1 journaler for this copy...
Reviewing an Audiobook here is a recent departure for me, as this is just the second time I have done so. I recently discovered a collection of approximately twenty audio books that we have moved from house to house for years. It is time that most of them were moved on as tapes are rather out dated, although I might keep the classics. My first audio book review was back in April and I was planning to review about one a month. So much for good intentions, somehow the plan never materialised until the other day when I came across this copy that I had originally purchased for our younger daughter in 1995. Never a great fan of reading, unless we read to her, we did manage to get her into the habit of listening to tapes. Thankfully it worked and although she might not have read them herself, she has a reasonable knowledge of many children’s classics either from us reading to her, or listening to tapes.
She was eleven years old herself, the same age as Zlata, when Zlata’s Diary was originally published and it was an excellent way to introduce to her the effects of war on children.

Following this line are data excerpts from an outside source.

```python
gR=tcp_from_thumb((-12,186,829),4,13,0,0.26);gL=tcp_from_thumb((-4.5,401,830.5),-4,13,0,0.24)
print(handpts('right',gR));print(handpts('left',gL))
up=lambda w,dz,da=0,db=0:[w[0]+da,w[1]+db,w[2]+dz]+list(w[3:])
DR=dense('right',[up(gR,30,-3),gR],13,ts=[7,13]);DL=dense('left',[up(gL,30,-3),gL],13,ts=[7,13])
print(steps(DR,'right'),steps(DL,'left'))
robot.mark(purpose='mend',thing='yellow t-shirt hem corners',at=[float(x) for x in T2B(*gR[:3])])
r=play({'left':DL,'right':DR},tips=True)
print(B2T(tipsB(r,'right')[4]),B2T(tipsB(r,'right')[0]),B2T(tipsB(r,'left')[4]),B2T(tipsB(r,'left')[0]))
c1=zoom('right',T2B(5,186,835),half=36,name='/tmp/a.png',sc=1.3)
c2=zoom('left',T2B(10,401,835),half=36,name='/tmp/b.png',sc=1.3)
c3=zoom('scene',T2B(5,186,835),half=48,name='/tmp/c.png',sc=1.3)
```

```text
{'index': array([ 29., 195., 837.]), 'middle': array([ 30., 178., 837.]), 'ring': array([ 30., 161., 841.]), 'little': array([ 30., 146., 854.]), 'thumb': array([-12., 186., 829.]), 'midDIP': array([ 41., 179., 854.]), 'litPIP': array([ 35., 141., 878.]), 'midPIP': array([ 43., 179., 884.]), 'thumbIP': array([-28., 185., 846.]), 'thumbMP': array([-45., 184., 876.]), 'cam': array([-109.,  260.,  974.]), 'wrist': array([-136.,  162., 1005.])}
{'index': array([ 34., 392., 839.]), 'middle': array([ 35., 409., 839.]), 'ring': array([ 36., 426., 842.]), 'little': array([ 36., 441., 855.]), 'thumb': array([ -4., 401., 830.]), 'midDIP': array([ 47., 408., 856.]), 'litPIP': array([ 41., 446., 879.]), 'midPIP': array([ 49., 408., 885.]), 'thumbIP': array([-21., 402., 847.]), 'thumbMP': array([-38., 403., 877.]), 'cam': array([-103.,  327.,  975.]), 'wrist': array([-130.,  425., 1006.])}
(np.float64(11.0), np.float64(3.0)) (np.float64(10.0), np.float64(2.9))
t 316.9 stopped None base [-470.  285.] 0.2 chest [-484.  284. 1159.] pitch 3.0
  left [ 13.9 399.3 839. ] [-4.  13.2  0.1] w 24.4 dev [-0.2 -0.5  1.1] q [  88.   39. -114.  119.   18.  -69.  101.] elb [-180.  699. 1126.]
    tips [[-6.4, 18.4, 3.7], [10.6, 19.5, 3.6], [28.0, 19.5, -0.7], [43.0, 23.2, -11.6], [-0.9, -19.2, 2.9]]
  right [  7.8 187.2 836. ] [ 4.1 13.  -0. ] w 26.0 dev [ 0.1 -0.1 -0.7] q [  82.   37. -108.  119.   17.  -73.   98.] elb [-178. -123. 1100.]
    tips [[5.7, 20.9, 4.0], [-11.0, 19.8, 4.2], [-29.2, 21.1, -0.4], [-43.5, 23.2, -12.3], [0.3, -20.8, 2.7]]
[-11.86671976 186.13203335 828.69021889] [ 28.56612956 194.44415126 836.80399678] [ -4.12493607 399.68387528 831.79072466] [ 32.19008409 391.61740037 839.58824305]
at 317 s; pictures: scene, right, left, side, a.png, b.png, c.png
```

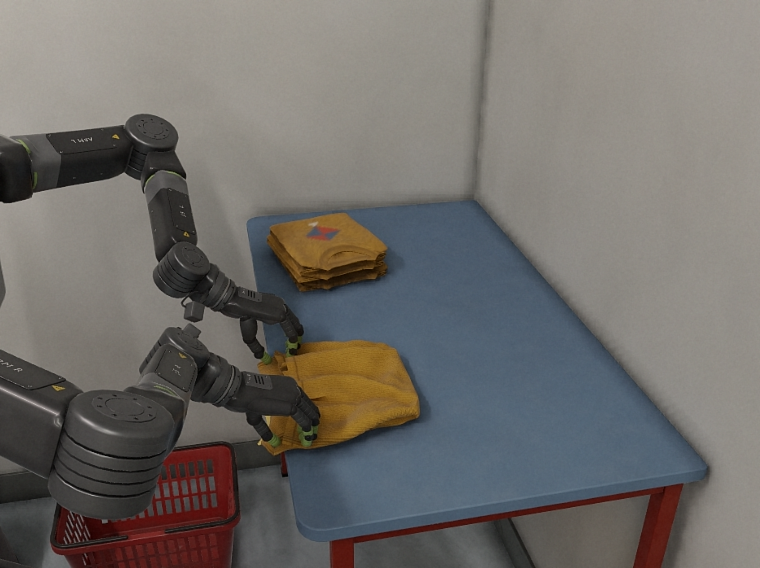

At the beginning of 1992 Zlata Filipovic was living in Sarajevo, the normal everyday life of a young girl, school, holidays and time with friends were uppermost in her thoughts. She did mention the war in her diary but at first it was just a distant threat. Until suddenly that April war broke out in Sarajevo and her main concern became survival! It was dangerous living in the city as snipers were active there. Inevitably the war meant hardships for her family and they had to adapt to living without the things we all take for granted especially food and not being able to move around outside safely! There was always the constant fear of death in the air never knowing if family and friends would survive the atrocities. In writing this diary I felt that Zlata shows amazing fortitude for one so young and learning about the war through her perspective is a moving experience. As she does not fully understand the politics behind this war she tends to have more to say about how the war affects her life, rather than about the culture clash which is at the root of the troubles.
The diary does end rather abruptly which I felt was a shame when Zlata and her family are moved to safety in France, because of the publicity her diary attracted!
An insightful read for adults and children alike.